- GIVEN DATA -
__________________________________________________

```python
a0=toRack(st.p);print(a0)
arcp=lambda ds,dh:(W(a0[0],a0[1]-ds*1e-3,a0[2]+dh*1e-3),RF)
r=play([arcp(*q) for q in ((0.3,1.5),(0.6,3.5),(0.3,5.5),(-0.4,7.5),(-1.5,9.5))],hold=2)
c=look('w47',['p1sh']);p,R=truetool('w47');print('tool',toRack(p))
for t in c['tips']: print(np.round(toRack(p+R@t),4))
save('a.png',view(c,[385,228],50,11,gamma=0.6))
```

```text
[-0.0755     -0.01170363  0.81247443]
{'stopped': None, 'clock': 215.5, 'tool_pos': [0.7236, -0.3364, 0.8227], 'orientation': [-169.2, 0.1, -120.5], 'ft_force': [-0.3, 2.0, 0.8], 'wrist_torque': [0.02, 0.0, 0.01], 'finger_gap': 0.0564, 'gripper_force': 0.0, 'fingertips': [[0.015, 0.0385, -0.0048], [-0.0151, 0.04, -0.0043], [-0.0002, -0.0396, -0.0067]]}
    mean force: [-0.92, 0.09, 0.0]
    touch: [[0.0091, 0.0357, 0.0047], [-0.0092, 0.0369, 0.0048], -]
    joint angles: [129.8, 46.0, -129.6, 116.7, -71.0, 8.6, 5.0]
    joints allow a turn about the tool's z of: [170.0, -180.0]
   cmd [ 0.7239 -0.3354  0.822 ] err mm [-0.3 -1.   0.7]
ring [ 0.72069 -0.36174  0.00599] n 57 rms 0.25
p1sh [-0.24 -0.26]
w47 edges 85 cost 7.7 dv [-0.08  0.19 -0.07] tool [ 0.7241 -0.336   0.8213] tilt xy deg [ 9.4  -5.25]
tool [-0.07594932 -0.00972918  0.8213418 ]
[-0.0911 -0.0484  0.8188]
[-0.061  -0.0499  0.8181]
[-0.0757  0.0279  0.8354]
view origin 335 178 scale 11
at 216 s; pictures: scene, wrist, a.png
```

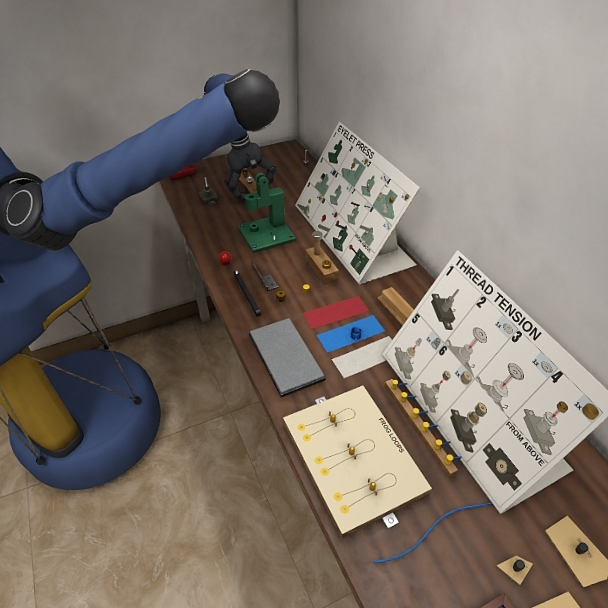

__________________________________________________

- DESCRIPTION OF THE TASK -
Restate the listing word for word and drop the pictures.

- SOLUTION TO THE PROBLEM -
```python
a0=toRack(st.p);print(a0)
arcp=lambda ds,dh:(W(a0[0],a0[1]-ds*1e-3,a0[2]+dh*1e-3),RF)
r=play([arcp(*q) for q in ((0.3,1.5),(0.6,3.5),(0.3,5.5),(-0.4,7.5),(-1.5,9.5))],hold=2)
c=look('w47',['p1sh']);p,R=truetool('w47');print('tool',toRack(p))
for t in c['tips']: print(np.round(toRack(p+R@t),4))
save('a.png',view(c,[385,228],50,11,gamma=0.6))
```

```text
[-0.0755     -0.01170363  0.81247443]
{'stopped': None, 'clock': 215.5, 'tool_pos': [0.7236, -0.3364, 0.8227], 'orientation': [-169.2, 0.1, -120.5], 'ft_force': [-0.3, 2.0, 0.8], 'wrist_torque': [0.02, 0.0, 0.01], 'finger_gap': 0.0564, 'gripper_force': 0.0, 'fingertips': [[0.015, 0.0385, -0.0048], [-0.0151, 0.04, -0.0043], [-0.0002, -0.0396, -0.0067]]}
    mean force: [-0.92, 0.09, 0.0]
    touch: [[0.0091, 0.0357, 0.0047], [-0.0092, 0.0369, 0.0048], -]
    joint angles: [129.8, 46.0, -129.6, 116.7, -71.0, 8.6, 5.0]
    joints allow a turn about the tool's z of: [170.0, -180.0]
   cmd [ 0.7239 -0.3354  0.822 ] err mm [-0.3 -1.   0.7]
ring [ 0.72069 -0.36174  0.00599] n 57 rms 0.25
p1sh [-0.24 -0.26]
w47 edges 85 cost 7.7 dv [-0.08  0.19 -0.07] tool [ 0.7241 -0.336   0.8213] tilt xy deg [ 9.4  -5.25]
tool [-0.07594932 -0.00972918  0.8213418 ]
[-0.0911 -0.0484  0.8188]
[-0.061  -0.0499  0.8181]
[-0.0757  0.0279  0.8354]
view origin 335 178 scale 11
at 216 s; pictures: scene, wrist, a.png
```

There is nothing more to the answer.